GPJax aims to provide a low-level interface to Gaussian process (GP) models in Jax, structured to give researchers maximum flexibility in extending the code to suit their own needs. We define a GP prior in GPJax by specifying a mean and kernel function and multiply this by a likelihood function to construct the posterior. The idea is that the code should be as close as possible to the maths we write on paper when working with GP models.

Package support

GPJax was created by Thomas Pinder. Today, the maintenance of GPJax is undertaken by Thomas and Daniel Dodd.

We would be delighted to review pull requests (PRs) from new contributors. Before contributing, please read our guide for contributing. If you do not have the capacity to open a PR, or you would like guidance on how best to structure a PR, then please open an issue. For broader discussions on best practices for fitting GPs, technical questions surrounding the mathematics of GPs, or anything else that you feel doesn't quite constitue an issue, please start a discussion thread in our discussion tracker.
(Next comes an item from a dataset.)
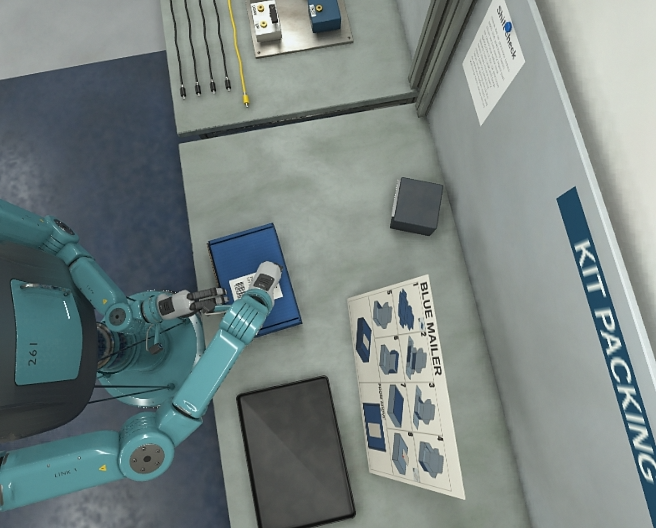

We have recently set up a Slack channel where we hope to facilitate discussions around the development of GPJax and broader support for Gaussian process modelling. If you'd like to join the channel, then please follow this invitation link which will take you to the GPJax Slack community.

Supported methods and interfaces

Examples

Guides for customisation

Simple example

This simple regression example aims to illustrate the resemblance of GPJax's API with how we write the mathematics of Gaussian processes.

After importing the necessary dependencies, we'll simulate some data.

import gpjax as gpx
import jax
import jax.numpy as jnp
import jax.random as jr
from jax.example_libraries import optimizers
from jax import jit

key = jr.PRNGKey(123)

x = jr.uniform(key=key, minval=-3.0, maxval=3.0, shape=(50,)).sort().reshape(-1, 1)
y = jnp.sin(x) + jr.normal(key, shape=x.shape)*0.05
training = gpx.Dataset(X=x, y=y)

The function of interest here is sinusoidal, but our observations of it have been perturbed by independent zero-mean Gaussian noise. We aim to utilise a Gaussian process to try and recover this latent function.

We begin by defining a zero-mean Gaussian process prior with a radial basis function kernel and assume the likelihood to be Gaussian.

prior = gpx.Prior(kernel = gpx.RBF())
likelihood = gpx.Gaussian(num_datapoints = x.shape[0])

The posterior is then constructed by the product of our prior with our likelihood.

posterior = prior * likelihood

Equipped with the posterior, we proceed to train the model's hyperparameters through gradient-optimisation of the marginal log-likelihood.

We begin by defining a set of initial parameter values through the initialise callable.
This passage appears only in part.